At the head of the wadi we found Battalion H.Q. housed in a number of small, wide-mouthed caverns which nature had hollowed out of the rock. The troops had sandbagged the entrances to the caverns and made ‘dugouts’. The C.O.’s quarters were heavy with the smell of Scotch. Half an hour before an enemy shell had gone through the sandbag wall of the next dugout. It hadn’t gone off, but it had broken the battalion’s last bottle of whisky.
The dugout was just big enough to hold the colonel’s stretcher, a table made from packing cases, three petrol cases nailed together to form a ‘chest-of-drawers’, and two rickety chairs scrounged from a house in the town. The colonel spread out his maps and explained how they held the Salient by giving more than they got. Before he’d finished, I found that even a colonel’s dugout in Tobruk had its colony of fleas.
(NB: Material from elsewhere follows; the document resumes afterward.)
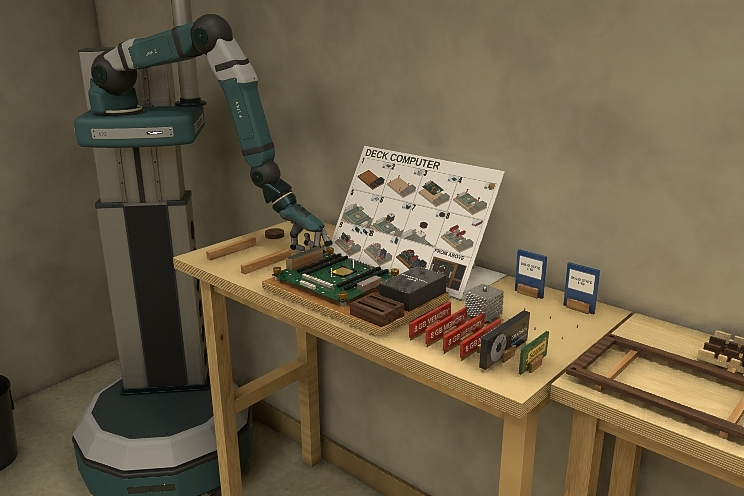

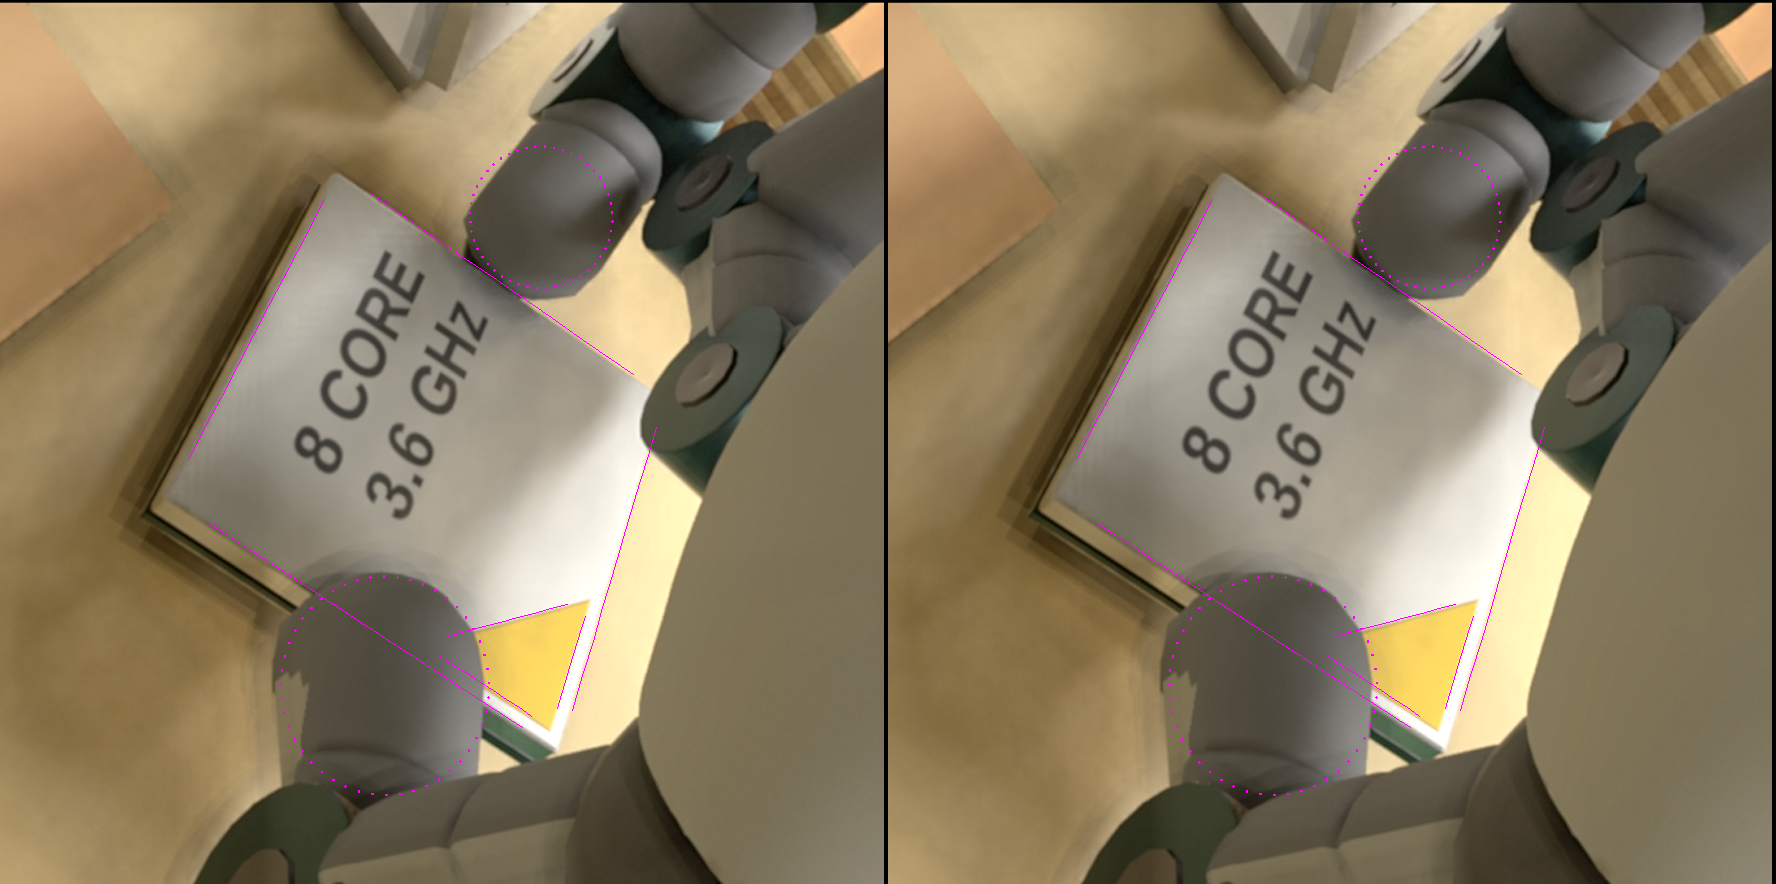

It was dark when we resumed our journey forward, but with uncanny eyesight the driver picked out the track – a line of churned dust. Riding on the step was a Digger who knew the way through the minefields. A couple of nights before a truck had blown up there and had drawn the full fury of the enemy’s fire on itself and its passengers.
Here and there we came to a sentry. The colonel had warned us to remember the password because, he said, ‘these men don’t wait to ask questions.’ He didn’t know his own sentries. The challenge and the passing were typically Australian.
‘That you, Pete?’
‘Yeah, mate, ’oo’s that?’
‘Mick ’ere. On yer go.’
It was the same when we continued on foot. Not once this night – nor on any other night – did I hear a password. It would have taken a smart German, however, to trick them. One time two Diggers, lying in a listening-post in no-man’s-land, saw two shadowy figures coming towards them. ‘Who are you?’ challenged one Digger. ‘We are Aussie soldiers,’ came the answer. The Diggers replied with a Tommy gun.
After half an hour’s bumping along we reached a slight hollow, beyond which vehicles could not go. A chink of light from a hole in the desert beckoned us. We lifted a groundsheet and dropped down a small hole into an old water cistern – roughly pear-shaped and about 30 feet by 20. Through the fug of dust and cigarette smoke glowed the light of several hurricane lamps, burning evil-smelling Italian oil. It was a Company H.Q. Men were sitting round eating, smoking and talking. Their evening meal had just arrived and they were tackling it before it got cold. Dust, stirred by restless feet, went in with every mouthful. It was warm and stuffy in the cistern but at least you could have a light and a smoke.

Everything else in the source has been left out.